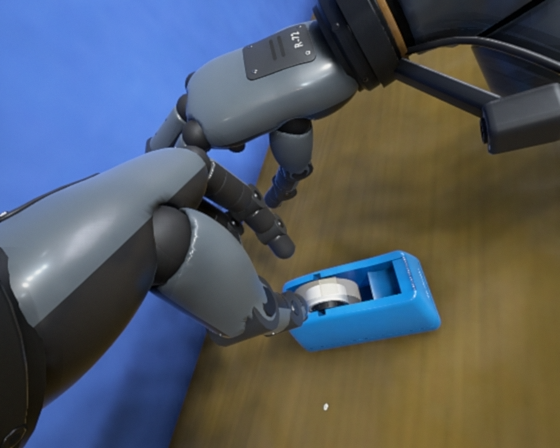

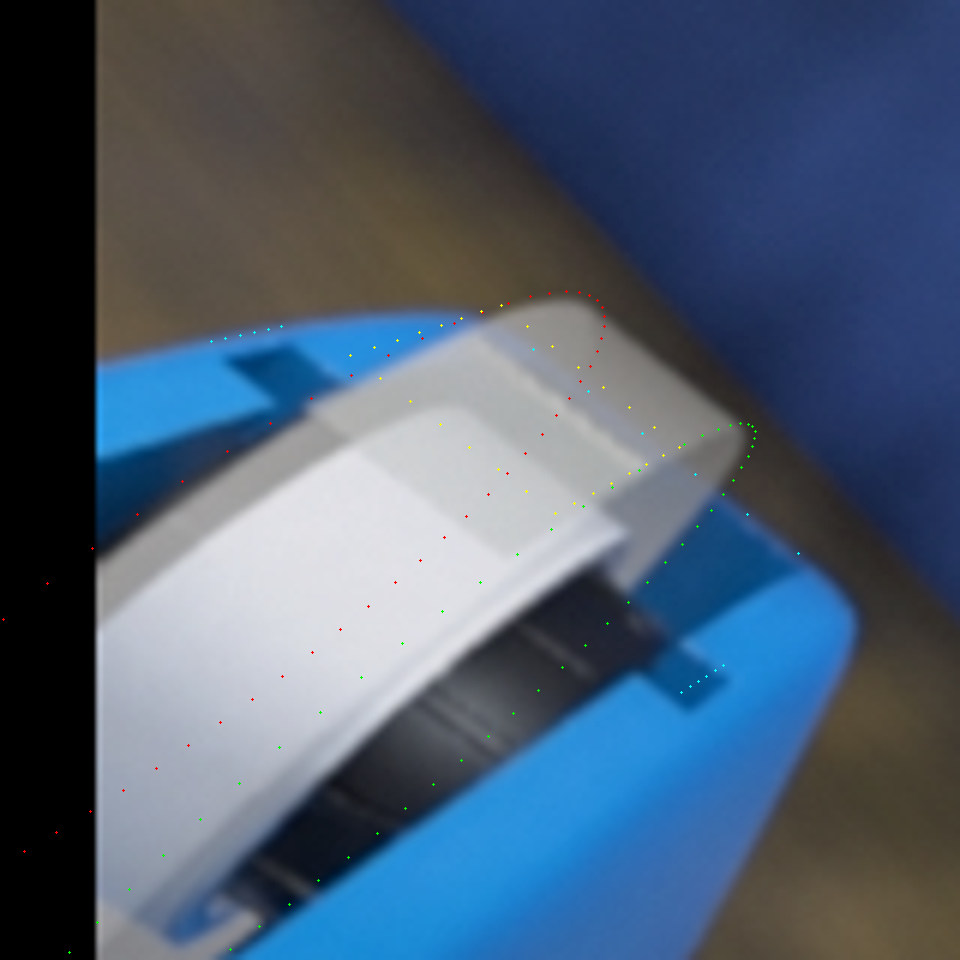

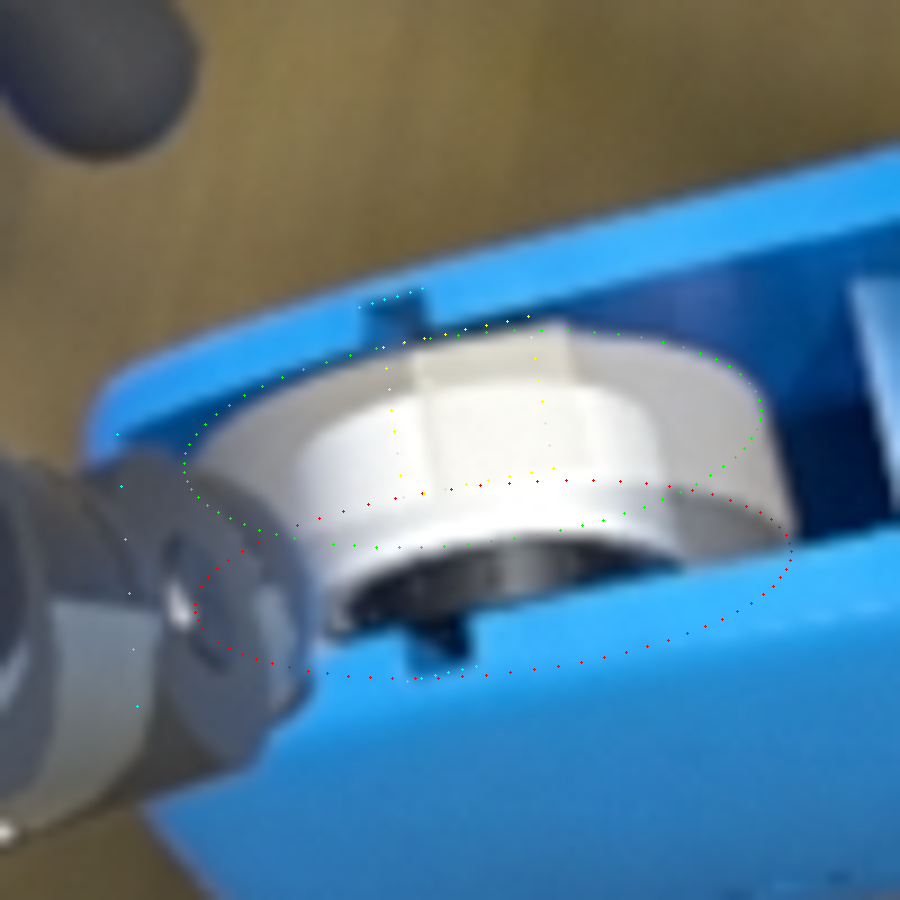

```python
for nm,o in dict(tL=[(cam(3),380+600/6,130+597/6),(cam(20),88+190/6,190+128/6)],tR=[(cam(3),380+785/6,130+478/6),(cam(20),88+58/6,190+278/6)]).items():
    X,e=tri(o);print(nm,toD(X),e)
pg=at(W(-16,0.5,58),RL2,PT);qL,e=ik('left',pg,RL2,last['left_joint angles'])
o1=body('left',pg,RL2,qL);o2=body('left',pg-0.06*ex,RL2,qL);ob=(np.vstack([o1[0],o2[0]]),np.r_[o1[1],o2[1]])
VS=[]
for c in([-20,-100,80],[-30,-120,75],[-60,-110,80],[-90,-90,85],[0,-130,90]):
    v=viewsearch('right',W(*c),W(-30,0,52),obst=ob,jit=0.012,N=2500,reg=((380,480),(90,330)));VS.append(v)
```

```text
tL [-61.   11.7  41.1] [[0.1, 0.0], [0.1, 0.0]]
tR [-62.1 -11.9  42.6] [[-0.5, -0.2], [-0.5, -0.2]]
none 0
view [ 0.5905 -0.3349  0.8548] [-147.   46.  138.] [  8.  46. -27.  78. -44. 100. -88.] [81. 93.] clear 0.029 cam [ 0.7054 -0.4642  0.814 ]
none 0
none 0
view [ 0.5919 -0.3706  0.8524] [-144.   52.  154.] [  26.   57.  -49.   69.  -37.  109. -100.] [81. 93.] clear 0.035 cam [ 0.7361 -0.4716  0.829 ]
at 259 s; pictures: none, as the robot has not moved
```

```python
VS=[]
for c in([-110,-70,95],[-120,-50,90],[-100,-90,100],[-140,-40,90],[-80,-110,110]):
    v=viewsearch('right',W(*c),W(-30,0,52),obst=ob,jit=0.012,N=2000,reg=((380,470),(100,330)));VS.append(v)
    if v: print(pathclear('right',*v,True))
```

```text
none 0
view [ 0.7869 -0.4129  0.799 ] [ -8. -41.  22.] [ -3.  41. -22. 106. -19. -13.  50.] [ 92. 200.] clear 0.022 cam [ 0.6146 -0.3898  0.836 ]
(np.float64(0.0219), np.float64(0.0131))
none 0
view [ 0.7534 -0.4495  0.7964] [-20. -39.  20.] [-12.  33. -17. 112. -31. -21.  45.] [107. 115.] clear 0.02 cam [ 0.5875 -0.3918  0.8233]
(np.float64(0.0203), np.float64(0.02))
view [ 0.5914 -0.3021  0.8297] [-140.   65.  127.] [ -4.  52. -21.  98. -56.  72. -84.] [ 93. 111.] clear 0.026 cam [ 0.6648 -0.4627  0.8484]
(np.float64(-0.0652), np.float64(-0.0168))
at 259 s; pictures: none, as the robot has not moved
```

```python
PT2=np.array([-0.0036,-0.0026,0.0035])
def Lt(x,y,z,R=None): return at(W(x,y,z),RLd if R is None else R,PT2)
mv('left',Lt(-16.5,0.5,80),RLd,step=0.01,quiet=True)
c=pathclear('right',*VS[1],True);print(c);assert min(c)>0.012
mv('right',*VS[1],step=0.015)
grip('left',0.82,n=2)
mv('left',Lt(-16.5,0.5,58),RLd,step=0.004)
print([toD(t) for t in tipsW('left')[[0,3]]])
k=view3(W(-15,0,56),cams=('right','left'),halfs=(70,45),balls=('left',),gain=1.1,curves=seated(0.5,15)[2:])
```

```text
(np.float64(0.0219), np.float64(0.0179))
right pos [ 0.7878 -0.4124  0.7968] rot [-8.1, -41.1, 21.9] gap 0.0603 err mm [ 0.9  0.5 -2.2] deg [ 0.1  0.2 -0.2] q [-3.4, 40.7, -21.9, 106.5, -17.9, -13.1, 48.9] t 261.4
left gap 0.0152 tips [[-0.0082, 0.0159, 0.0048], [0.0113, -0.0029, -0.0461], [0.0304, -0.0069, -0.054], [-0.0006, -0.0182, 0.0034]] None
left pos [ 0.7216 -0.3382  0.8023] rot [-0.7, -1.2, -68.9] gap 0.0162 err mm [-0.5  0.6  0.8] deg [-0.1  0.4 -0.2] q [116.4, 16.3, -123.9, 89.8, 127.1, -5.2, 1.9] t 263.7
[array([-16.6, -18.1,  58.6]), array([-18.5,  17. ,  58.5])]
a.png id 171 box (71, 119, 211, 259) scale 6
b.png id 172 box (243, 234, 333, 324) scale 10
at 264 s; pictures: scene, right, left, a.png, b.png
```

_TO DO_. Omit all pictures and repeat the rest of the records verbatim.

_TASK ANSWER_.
```python
for nm,o in dict(tL=[(cam(3),380+600/6,130+597/6),(cam(20),88+190/6,190+128/6)],tR=[(cam(3),380+785/6,130+478/6),(cam(20),88+58/6,190+278/6)]).items():
    X,e=tri(o);print(nm,toD(X),e)
pg=at(W(-16,0.5,58),RL2,PT);qL,e=ik('left',pg,RL2,last['left_joint angles'])
o1=body('left',pg,RL2,qL);o2=body('left',pg-0.06*ex,RL2,qL);ob=(np.vstack([o1[0],o2[0]]),np.r_[o1[1],o2[1]])
VS=[]
for c in([-20,-100,80],[-30,-120,75],[-60,-110,80],[-90,-90,85],[0,-130,90]):
    v=viewsearch('right',W(*c),W(-30,0,52),obst=ob,jit=0.012,N=2500,reg=((380,480),(90,330)));VS.append(v)
```

```text
tL [-61.   11.7  41.1] [[0.1, 0.0], [0.1, 0.0]]
tR [-62.1 -11.9  42.6] [[-0.5, -0.2], [-0.5, -0.2]]
none 0
view [ 0.5905 -0.3349  0.8548] [-147.   46.  138.] [  8.  46. -27.  78. -44. 100. -88.] [81. 93.] clear 0.029 cam [ 0.7054 -0.4642  0.814 ]
none 0
none 0
view [ 0.5919 -0.3706  0.8524] [-144.   52.  154.] [  26.   57.  -49.   69.  -37.  109. -100.] [81. 93.] clear 0.035 cam [ 0.7361 -0.4716  0.829 ]
at 259 s; pictures: none, as the robot has not moved
```

```python
VS=[]
for c in([-110,-70,95],[-120,-50,90],[-100,-90,100],[-140,-40,90],[-80,-110,110]):
    v=viewsearch('right',W(*c),W(-30,0,52),obst=ob,jit=0.012,N=2000,reg=((380,470),(100,330)));VS.append(v)
    if v: print(pathclear('right',*v,True))
```

```text
none 0
view [ 0.7869 -0.4129  0.799 ] [ -8. -41.  22.] [ -3.  41. -22. 106. -19. -13.  50.] [ 92. 200.] clear 0.022 cam [ 0.6146 -0.3898  0.836 ]
(np.float64(0.0219), np.float64(0.0131))
none 0
view [ 0.7534 -0.4495  0.7964] [-20. -39.  20.] [-12.  33. -17. 112. -31. -21.  45.] [107. 115.] clear 0.02 cam [ 0.5875 -0.3918  0.8233]
(np.float64(0.0203), np.float64(0.02))
view [ 0.5914 -0.3021  0.8297] [-140.   65.  127.] [ -4.  52. -21.  98. -56.  72. -84.] [ 93. 111.] clear 0.026 cam [ 0.6648 -0.4627  0.8484]
(np.float64(-0.0652), np.float64(-0.0168))
at 259 s; pictures: none, as the robot has not moved
```

```python
PT2=np.array([-0.0036,-0.0026,0.0035])
def Lt(x,y,z,R=None): return at(W(x,y,z),RLd if R is None else R,PT2)
mv('left',Lt(-16.5,0.5,80),RLd,step=0.01,quiet=True)
c=pathclear('right',*VS[1],True);print(c);assert min(c)>0.012
mv('right',*VS[1],step=0.015)
grip('left',0.82,n=2)
mv('left',Lt(-16.5,0.5,58),RLd,step=0.004)
print([toD(t) for t in tipsW('left')[[0,3]]])
k=view3(W(-15,0,56),cams=('right','left'),halfs=(70,45),balls=('left',),gain=1.1,curves=seated(0.5,15)[2:])
```

```text
(np.float64(0.0219), np.float64(0.0179))
right pos [ 0.7878 -0.4124  0.7968] rot [-8.1, -41.1, 21.9] gap 0.0603 err mm [ 0.9  0.5 -2.2] deg [ 0.1  0.2 -0.2] q [-3.4, 40.7, -21.9, 106.5, -17.9, -13.1, 48.9] t 261.4
left gap 0.0152 tips [[-0.0082, 0.0159, 0.0048], [0.0113, -0.0029, -0.0461], [0.0304, -0.0069, -0.054], [-0.0006, -0.0182, 0.0034]] None
left pos [ 0.7216 -0.3382  0.8023] rot [-0.7, -1.2, -68.9] gap 0.0162 err mm [-0.5  0.6  0.8] deg [-0.1  0.4 -0.2] q [116.4, 16.3, -123.9, 89.8, 127.1, -5.2, 1.9] t 263.7
[array([-16.6, -18.1,  58.6]), array([-18.5,  17. ,  58.5])]
a.png id 171 box (71, 119, 211, 259) scale 6
b.png id 172 box (243, 234, 333, 324) scale 10
at 264 s; pictures: scene, right, left, a.png, b.png
```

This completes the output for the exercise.